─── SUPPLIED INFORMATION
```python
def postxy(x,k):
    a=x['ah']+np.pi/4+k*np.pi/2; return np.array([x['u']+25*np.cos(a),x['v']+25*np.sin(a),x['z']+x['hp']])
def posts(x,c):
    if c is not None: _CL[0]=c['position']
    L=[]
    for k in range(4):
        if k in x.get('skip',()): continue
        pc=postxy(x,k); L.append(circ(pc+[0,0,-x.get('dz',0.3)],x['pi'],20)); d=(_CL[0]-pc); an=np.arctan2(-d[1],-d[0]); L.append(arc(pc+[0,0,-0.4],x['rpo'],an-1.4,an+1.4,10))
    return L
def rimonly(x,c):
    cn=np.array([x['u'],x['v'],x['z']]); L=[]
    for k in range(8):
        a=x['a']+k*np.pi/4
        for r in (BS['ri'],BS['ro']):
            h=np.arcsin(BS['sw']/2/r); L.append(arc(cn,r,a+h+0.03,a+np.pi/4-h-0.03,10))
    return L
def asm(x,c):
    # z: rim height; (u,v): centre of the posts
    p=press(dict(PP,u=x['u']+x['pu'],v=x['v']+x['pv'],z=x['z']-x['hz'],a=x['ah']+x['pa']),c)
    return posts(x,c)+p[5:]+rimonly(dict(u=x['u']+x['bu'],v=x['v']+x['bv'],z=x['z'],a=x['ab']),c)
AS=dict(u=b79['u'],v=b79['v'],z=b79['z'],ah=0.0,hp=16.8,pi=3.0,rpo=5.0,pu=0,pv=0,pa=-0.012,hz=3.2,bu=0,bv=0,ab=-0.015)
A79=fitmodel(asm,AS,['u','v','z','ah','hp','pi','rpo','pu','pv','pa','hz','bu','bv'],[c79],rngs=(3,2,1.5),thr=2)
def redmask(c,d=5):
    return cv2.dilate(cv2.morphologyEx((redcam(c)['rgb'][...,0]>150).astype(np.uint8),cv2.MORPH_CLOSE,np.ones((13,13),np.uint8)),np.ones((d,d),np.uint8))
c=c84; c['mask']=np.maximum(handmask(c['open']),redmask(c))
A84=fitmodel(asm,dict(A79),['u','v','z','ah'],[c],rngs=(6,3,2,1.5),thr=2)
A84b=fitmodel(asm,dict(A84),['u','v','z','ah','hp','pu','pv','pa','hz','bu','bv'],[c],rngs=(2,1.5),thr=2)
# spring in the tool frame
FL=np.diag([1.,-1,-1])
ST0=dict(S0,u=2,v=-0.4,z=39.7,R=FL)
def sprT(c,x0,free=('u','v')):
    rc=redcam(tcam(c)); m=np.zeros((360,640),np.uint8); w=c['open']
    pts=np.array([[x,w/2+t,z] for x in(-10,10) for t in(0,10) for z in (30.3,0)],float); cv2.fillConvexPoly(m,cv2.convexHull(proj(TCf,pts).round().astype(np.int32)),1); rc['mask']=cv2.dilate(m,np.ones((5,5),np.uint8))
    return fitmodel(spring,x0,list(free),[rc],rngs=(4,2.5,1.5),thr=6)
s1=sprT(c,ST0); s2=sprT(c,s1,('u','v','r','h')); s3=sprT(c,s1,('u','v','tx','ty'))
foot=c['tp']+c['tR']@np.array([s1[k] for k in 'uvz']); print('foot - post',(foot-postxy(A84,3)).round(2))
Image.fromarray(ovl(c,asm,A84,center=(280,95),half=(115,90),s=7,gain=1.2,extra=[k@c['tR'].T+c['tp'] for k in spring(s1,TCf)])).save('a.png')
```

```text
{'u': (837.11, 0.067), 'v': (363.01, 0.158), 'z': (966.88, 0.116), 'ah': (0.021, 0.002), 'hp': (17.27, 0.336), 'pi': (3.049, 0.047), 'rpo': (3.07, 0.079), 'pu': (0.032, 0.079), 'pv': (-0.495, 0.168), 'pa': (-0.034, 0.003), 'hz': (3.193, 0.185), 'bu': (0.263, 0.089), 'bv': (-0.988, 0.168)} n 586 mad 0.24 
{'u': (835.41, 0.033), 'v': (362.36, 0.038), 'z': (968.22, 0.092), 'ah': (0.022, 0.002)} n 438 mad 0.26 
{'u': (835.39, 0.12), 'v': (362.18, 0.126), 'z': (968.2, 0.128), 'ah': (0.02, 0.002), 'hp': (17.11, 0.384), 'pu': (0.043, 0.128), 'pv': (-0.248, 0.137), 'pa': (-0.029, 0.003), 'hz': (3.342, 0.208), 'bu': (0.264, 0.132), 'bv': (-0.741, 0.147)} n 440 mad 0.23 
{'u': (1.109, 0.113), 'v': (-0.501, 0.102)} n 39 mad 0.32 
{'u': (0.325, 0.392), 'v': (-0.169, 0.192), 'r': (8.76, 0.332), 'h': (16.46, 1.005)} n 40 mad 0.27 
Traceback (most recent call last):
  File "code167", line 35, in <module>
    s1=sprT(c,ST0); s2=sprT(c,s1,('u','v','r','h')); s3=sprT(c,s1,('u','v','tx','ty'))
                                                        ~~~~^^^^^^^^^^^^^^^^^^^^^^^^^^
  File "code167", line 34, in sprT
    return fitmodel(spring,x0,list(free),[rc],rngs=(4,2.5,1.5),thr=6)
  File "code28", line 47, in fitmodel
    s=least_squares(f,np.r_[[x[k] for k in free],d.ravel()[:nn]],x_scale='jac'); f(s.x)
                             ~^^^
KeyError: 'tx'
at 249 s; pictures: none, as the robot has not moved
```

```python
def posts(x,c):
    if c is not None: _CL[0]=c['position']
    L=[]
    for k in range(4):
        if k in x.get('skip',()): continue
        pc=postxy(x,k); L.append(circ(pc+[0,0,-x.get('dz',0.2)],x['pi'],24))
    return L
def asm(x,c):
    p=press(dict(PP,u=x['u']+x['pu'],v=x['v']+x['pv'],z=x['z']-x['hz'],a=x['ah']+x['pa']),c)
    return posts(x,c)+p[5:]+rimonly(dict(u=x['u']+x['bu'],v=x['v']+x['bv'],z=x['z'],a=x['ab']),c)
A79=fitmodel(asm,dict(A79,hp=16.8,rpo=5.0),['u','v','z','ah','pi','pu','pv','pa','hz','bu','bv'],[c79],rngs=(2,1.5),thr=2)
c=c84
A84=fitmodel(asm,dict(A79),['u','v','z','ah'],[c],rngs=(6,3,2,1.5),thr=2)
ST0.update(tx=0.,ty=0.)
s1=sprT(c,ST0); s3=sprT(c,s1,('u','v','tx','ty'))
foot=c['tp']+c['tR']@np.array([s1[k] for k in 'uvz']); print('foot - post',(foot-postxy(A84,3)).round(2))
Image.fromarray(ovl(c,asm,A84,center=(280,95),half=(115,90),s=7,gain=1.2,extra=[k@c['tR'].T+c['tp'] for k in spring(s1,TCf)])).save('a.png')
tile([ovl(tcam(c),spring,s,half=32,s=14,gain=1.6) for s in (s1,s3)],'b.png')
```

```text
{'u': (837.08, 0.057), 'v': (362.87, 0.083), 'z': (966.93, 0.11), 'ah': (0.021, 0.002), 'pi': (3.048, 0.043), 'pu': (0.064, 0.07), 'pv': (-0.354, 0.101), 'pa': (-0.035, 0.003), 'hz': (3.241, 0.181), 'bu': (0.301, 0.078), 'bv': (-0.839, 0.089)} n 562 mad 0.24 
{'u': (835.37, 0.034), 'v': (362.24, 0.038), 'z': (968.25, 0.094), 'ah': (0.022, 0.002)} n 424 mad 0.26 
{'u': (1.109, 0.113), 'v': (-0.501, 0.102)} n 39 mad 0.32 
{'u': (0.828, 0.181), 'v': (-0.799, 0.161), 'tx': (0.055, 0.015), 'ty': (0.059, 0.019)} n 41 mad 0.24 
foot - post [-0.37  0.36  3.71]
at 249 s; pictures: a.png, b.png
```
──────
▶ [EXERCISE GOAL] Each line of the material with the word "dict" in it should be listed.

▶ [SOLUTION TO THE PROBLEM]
    p=press(dict(PP,u=x['u']+x['pu'],v=x['v']+x['pv'],z=x['z']-x['hz'],a=x['ah']+x['pa']),c)
    return posts(x,c)+p[5:]+rimonly(dict(u=x['u']+x['bu'],v=x['v']+x['bv'],z=x['z'],a=x['ab']),c)
AS=dict(u=b79['u'],v=b79['v'],z=b79['z'],ah=0.0,hp=16.8,pi=3.0,rpo=5.0,pu=0,pv=0,pa=-0.012,hz=3.2,bu=0,bv=0,ab=-0.015)
A84=fitmodel(asm,dict(A79),['u','v','z','ah'],[c],rngs=(6,3,2,1.5),thr=2)
A84b=fitmodel(asm,dict(A84),['u','v','z','ah','hp','pu','pv','pa','hz','bu','bv'],[c],rngs=(2,1.5),thr=2)
ST0=dict(S0,u=2,v=-0.4,z=39.7,R=FL)
    p=press(dict(PP,u=x['u']+x['pu'],v=x['v']+x['pv'],z=x['z']-x['hz'],a=x['ah']+x['pa']),c)
    return posts(x,c)+p[5:]+rimonly(dict(u=x['u']+x['bu'],v=x['v']+x['bv'],z=x['z'],a=x['ab']),c)
A79=fitmodel(asm,dict(A79,hp=16.8,rpo=5.0),['u','v','z','ah','pi','pu','pv','pa','hz','bu','bv'],[c79],rngs=(2,1.5),thr=2)
A84=fitmodel(asm,dict(A79),['u','v','z','ah'],[c],rngs=(6,3,2,1.5),thr=2)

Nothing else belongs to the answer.